O texto é chaterrésimo, parece que está sempre começando. Nada se desenrola. Fica sempre nas preliminares.

Hoje este livro sairá da estante e irá – literalmente – para uma lixeira em uma parada de ônibus aqui perto do apartamento.

Até já tentei vendê-lo em um sebo, mas não aceitaram. Disseram que já tem o suficiente desse livro “tão celebrado”.

Prova contumaz de que comentários de “jornalistas especializados” do The Guardian, Associated Press, International Herald Tribune e Esquire nunca devem ser levados em consideração quando se pretende algo parecido com literatura, e não apenas com o ego inflado de “intelectuais”, que pretendem ser engraçadinhos.

Ah, o livro se passa em um hipotético país judeu instalado no Alasca, de língua iídiche, depois de o território israelita ter sido inteiramente ocupado pelos vizinhos árabes.
Zero à esquerda é pouco. Aliás, parece que depois do primeiro zero houve uma vírgula, de tão ruim.

Rimas da Vida e da Morte

Rimas da Vida e da Morte, de Amós Oz (Companhia das Letras, 2008, 118 p., tradução de Paulo Geiger) é um livro de um autor de quem gosto muito, mas que especìficamente não gostei DESTE.

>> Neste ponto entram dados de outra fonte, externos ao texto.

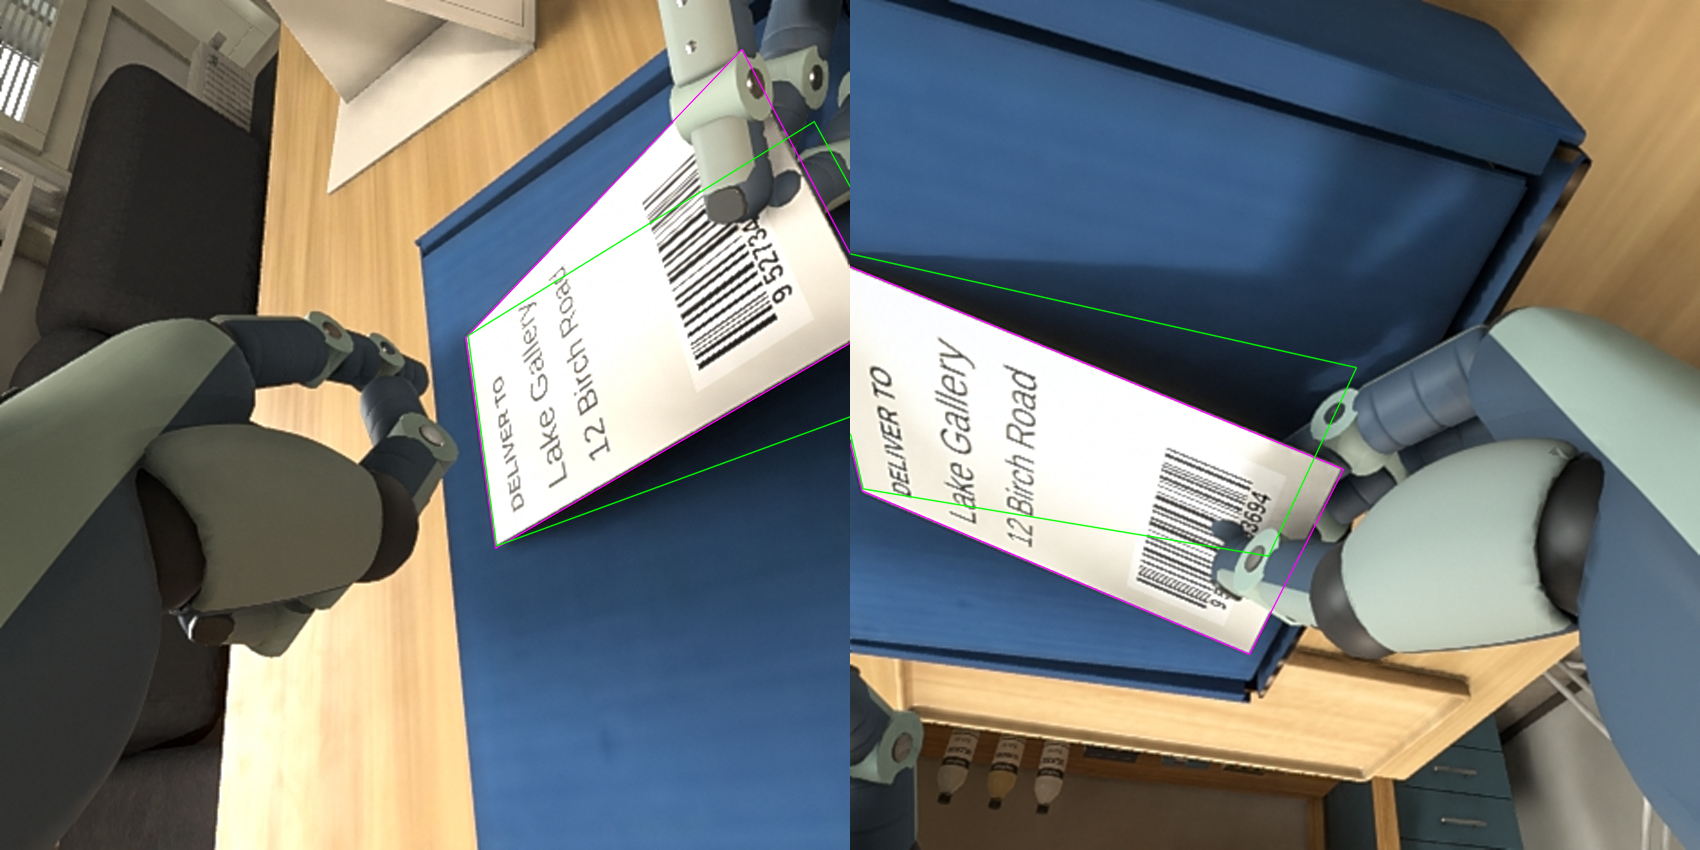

A idéia é muito interessante: um escritor de meia-idade dá uma palestra, e sua mente vagueia enquanto olha as pessoas que estão a seu redor.
Dá-lhes nomes e cria-lhes histórias de vida.
Ótimo.

As histórias porém são meio fracas, repetitivas, esgotam-se, e o autor insistiu em mantê-las na metade final do livro.
Esperava MUITO mais.

Amós Oz, porém, tem de ser relevado, tantas são suas outras boas obras.